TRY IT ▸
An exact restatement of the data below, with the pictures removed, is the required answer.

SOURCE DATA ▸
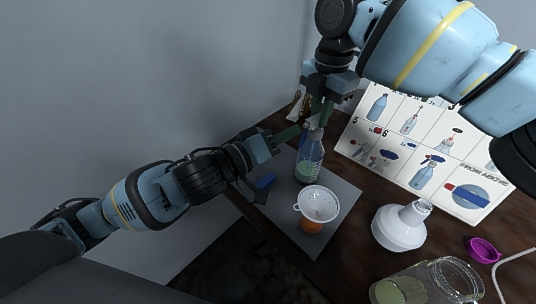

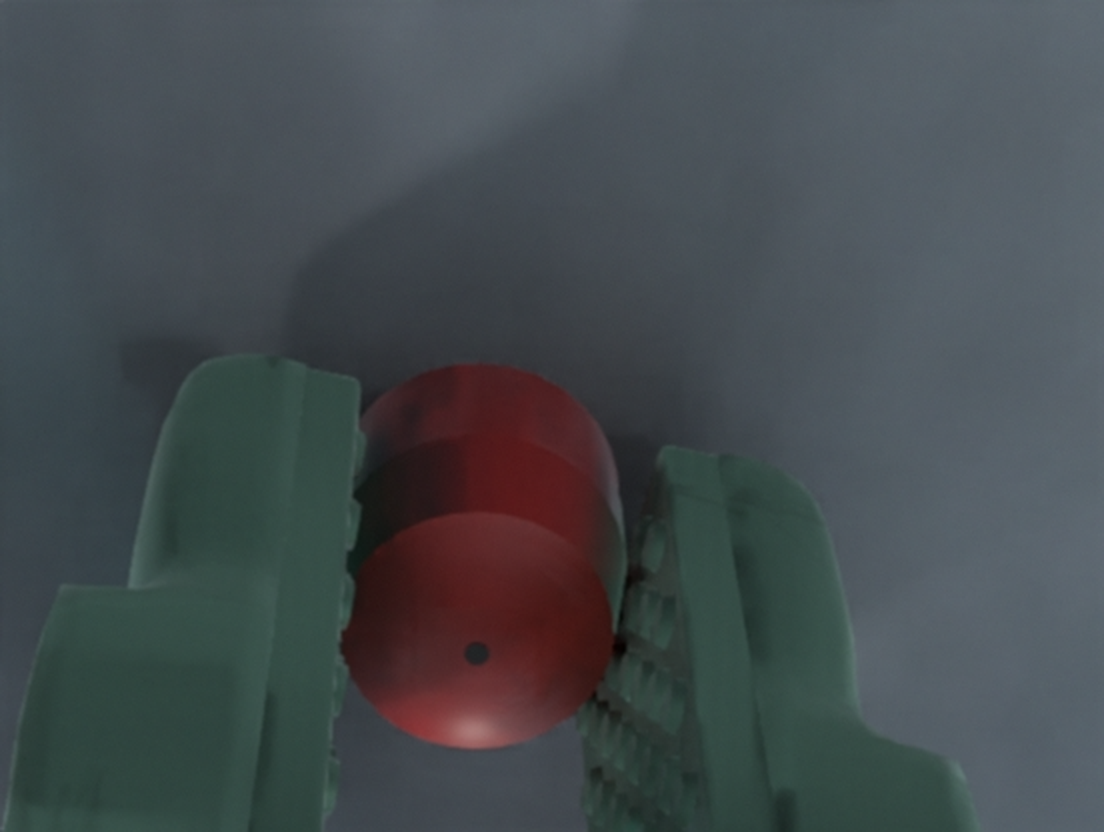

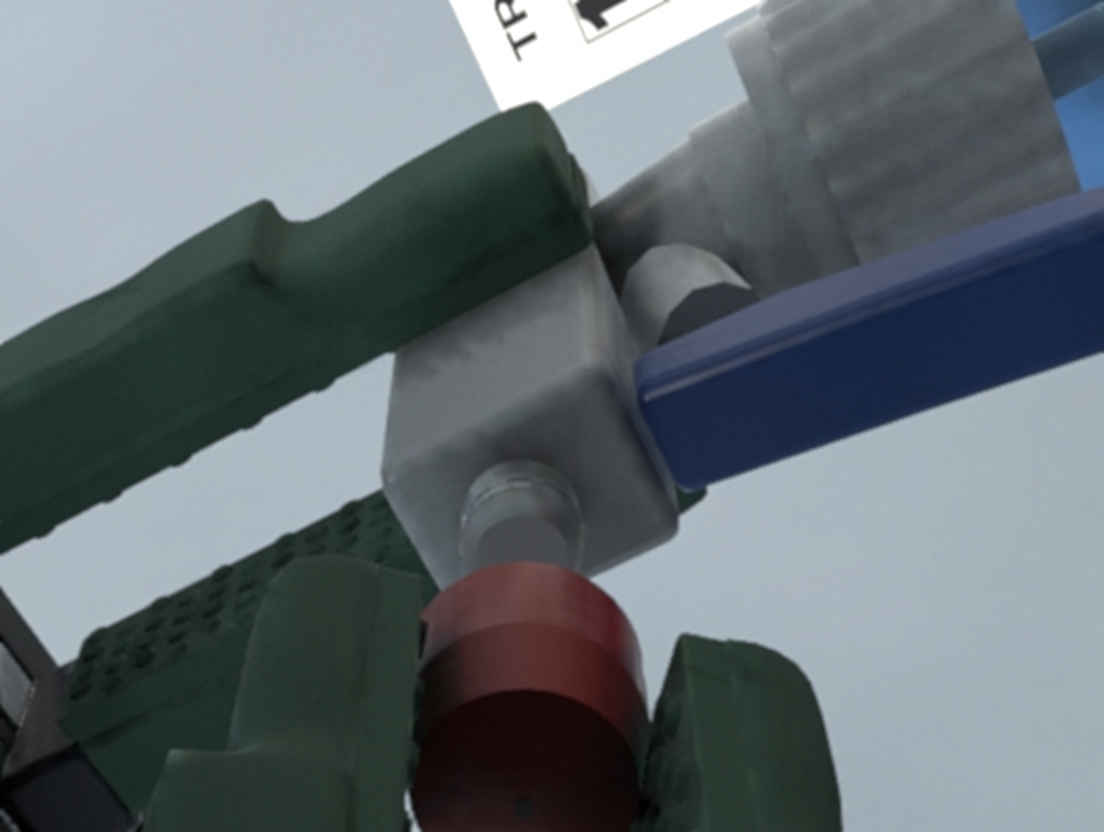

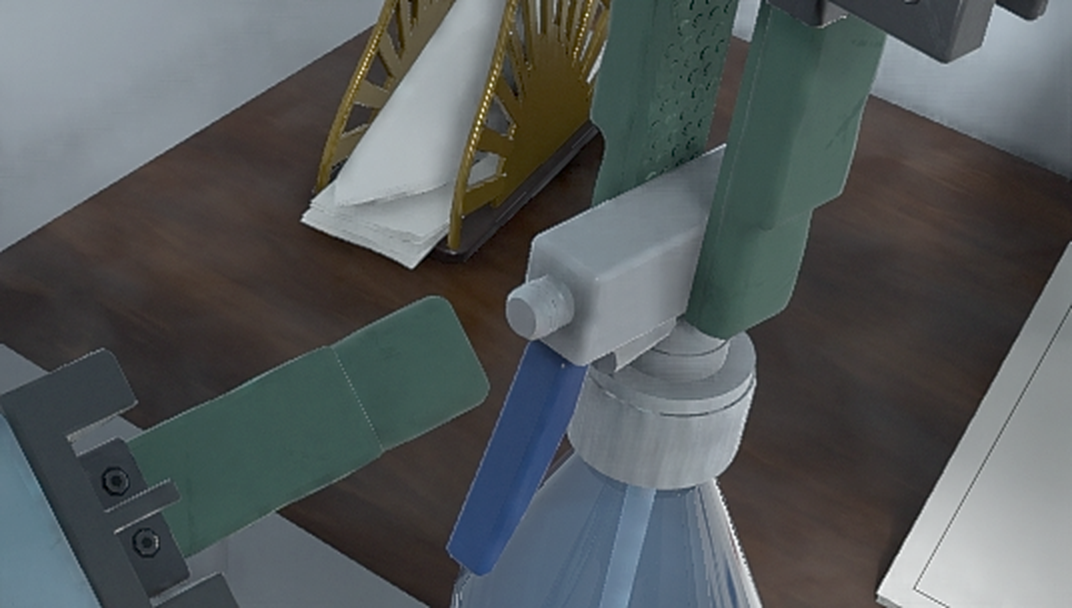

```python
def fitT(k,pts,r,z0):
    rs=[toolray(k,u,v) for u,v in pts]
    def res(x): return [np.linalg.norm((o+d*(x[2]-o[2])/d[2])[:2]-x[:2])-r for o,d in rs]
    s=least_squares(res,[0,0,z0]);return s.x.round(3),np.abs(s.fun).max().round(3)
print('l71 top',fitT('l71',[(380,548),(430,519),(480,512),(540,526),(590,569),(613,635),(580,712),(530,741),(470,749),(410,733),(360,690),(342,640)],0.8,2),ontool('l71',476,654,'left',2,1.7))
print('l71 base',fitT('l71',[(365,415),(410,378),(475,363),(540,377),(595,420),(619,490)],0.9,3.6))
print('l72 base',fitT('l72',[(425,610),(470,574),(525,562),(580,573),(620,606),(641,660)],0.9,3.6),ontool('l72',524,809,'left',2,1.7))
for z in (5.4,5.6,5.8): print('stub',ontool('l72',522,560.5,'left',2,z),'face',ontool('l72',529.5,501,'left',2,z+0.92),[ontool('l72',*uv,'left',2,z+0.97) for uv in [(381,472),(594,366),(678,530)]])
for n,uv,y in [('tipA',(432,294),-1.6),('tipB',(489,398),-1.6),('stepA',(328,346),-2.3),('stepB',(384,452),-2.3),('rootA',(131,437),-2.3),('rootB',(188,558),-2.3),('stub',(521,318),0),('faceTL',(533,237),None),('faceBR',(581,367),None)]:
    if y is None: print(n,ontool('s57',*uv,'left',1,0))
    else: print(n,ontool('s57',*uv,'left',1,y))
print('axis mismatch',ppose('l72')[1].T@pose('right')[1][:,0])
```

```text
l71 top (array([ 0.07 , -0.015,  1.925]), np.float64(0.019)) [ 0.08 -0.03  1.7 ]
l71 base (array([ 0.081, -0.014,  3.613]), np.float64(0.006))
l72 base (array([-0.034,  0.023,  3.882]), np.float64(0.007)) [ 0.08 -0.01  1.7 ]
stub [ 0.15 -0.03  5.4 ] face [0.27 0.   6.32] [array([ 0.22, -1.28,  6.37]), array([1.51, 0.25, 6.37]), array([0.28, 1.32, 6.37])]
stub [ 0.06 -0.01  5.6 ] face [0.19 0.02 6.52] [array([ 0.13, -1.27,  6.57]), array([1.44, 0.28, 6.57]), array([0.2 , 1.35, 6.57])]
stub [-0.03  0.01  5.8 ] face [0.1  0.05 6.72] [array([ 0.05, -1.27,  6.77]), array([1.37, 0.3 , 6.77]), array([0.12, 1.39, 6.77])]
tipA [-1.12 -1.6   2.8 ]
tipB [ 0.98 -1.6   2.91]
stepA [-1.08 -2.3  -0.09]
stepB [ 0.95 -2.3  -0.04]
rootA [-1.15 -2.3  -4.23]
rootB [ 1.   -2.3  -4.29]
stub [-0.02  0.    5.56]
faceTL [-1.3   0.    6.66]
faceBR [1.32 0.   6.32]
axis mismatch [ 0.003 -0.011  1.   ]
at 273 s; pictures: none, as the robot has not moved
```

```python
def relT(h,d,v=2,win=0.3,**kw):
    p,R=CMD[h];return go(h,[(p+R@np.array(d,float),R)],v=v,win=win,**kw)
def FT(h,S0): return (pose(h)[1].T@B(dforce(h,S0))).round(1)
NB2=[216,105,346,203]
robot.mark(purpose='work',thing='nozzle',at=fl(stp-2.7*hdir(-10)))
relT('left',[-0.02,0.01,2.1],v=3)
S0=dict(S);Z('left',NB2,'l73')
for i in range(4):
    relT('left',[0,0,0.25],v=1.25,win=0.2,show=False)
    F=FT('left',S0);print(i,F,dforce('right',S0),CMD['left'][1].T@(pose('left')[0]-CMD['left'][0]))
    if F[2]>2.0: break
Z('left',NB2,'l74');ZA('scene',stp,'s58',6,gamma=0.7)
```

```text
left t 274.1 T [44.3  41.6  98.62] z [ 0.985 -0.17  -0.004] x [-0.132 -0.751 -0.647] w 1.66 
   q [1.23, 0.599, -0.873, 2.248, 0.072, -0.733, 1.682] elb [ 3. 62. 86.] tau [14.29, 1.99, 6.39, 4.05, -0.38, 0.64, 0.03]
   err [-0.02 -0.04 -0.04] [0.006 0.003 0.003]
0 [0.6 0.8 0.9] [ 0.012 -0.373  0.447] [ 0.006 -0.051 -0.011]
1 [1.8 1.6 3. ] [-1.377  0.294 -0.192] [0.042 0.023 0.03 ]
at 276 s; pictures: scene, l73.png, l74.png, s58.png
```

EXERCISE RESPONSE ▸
```python
def fitT(k,pts,r,z0):
    rs=[toolray(k,u,v) for u,v in pts]
    def res(x): return [np.linalg.norm((o+d*(x[2]-o[2])/d[2])[:2]-x[:2])-r for o,d in rs]
    s=least_squares(res,[0,0,z0]);return s.x.round(3),np.abs(s.fun).max().round(3)
print('l71 top',fitT('l71',[(380,548),(430,519),(480,512),(540,526),(590,569),(613,635),(580,712),(530,741),(470,749),(410,733),(360,690),(342,640)],0.8,2),ontool('l71',476,654,'left',2,1.7))
print('l71 base',fitT('l71',[(365,415),(410,378),(475,363),(540,377),(595,420),(619,490)],0.9,3.6))
print('l72 base',fitT('l72',[(425,610),(470,574),(525,562),(580,573),(620,606),(641,660)],0.9,3.6),ontool('l72',524,809,'left',2,1.7))
for z in (5.4,5.6,5.8): print('stub',ontool('l72',522,560.5,'left',2,z),'face',ontool('l72',529.5,501,'left',2,z+0.92),[ontool('l72',*uv,'left',2,z+0.97) for uv in [(381,472),(594,366),(678,530)]])
for n,uv,y in [('tipA',(432,294),-1.6),('tipB',(489,398),-1.6),('stepA',(328,346),-2.3),('stepB',(384,452),-2.3),('rootA',(131,437),-2.3),('rootB',(188,558),-2.3),('stub',(521,318),0),('faceTL',(533,237),None),('faceBR',(581,367),None)]:
    if y is None: print(n,ontool('s57',*uv,'left',1,0))
    else: print(n,ontool('s57',*uv,'left',1,y))
print('axis mismatch',ppose('l72')[1].T@pose('right')[1][:,0])
```

```text
l71 top (array([ 0.07 , -0.015,  1.925]), np.float64(0.019)) [ 0.08 -0.03  1.7 ]
l71 base (array([ 0.081, -0.014,  3.613]), np.float64(0.006))
l72 base (array([-0.034,  0.023,  3.882]), np.float64(0.007)) [ 0.08 -0.01  1.7 ]
stub [ 0.15 -0.03  5.4 ] face [0.27 0.   6.32] [array([ 0.22, -1.28,  6.37]), array([1.51, 0.25, 6.37]), array([0.28, 1.32, 6.37])]
stub [ 0.06 -0.01  5.6 ] face [0.19 0.02 6.52] [array([ 0.13, -1.27,  6.57]), array([1.44, 0.28, 6.57]), array([0.2 , 1.35, 6.57])]
stub [-0.03  0.01  5.8 ] face [0.1  0.05 6.72] [array([ 0.05, -1.27,  6.77]), array([1.37, 0.3 , 6.77]), array([0.12, 1.39, 6.77])]
tipA [-1.12 -1.6   2.8 ]
tipB [ 0.98 -1.6   2.91]
stepA [-1.08 -2.3  -0.09]
stepB [ 0.95 -2.3  -0.04]
rootA [-1.15 -2.3  -4.23]
rootB [ 1.   -2.3  -4.29]
stub [-0.02  0.    5.56]
faceTL [-1.3   0.    6.66]
faceBR [1.32 0.   6.32]
axis mismatch [ 0.003 -0.011  1.   ]
at 273 s; pictures: none, as the robot has not moved
```

```python
def relT(h,d,v=2,win=0.3,**kw):
    p,R=CMD[h];return go(h,[(p+R@np.array(d,float),R)],v=v,win=win,**kw)
def FT(h,S0): return (pose(h)[1].T@B(dforce(h,S0))).round(1)
NB2=[216,105,346,203]
robot.mark(purpose='work',thing='nozzle',at=fl(stp-2.7*hdir(-10)))
relT('left',[-0.02,0.01,2.1],v=3)
S0=dict(S);Z('left',NB2,'l73')
for i in range(4):
    relT('left',[0,0,0.25],v=1.25,win=0.2,show=False)
    F=FT('left',S0);print(i,F,dforce('right',S0),CMD['left'][1].T@(pose('left')[0]-CMD['left'][0]))
    if F[2]>2.0: break
Z('left',NB2,'l74');ZA('scene',stp,'s58',6,gamma=0.7)
```

```text
left t 274.1 T [44.3  41.6  98.62] z [ 0.985 -0.17  -0.004] x [-0.132 -0.751 -0.647] w 1.66 
   q [1.23, 0.599, -0.873, 2.248, 0.072, -0.733, 1.682] elb [ 3. 62. 86.] tau [14.29, 1.99, 6.39, 4.05, -0.38, 0.64, 0.03]
   err [-0.02 -0.04 -0.04] [0.006 0.003 0.003]
0 [0.6 0.8 0.9] [ 0.012 -0.373  0.447] [ 0.006 -0.051 -0.011]
1 [1.8 1.6 3. ] [-1.377  0.294 -0.192] [0.042 0.023 0.03 ]
at 276 s; pictures: scene, l73.png, l74.png, s58.png
```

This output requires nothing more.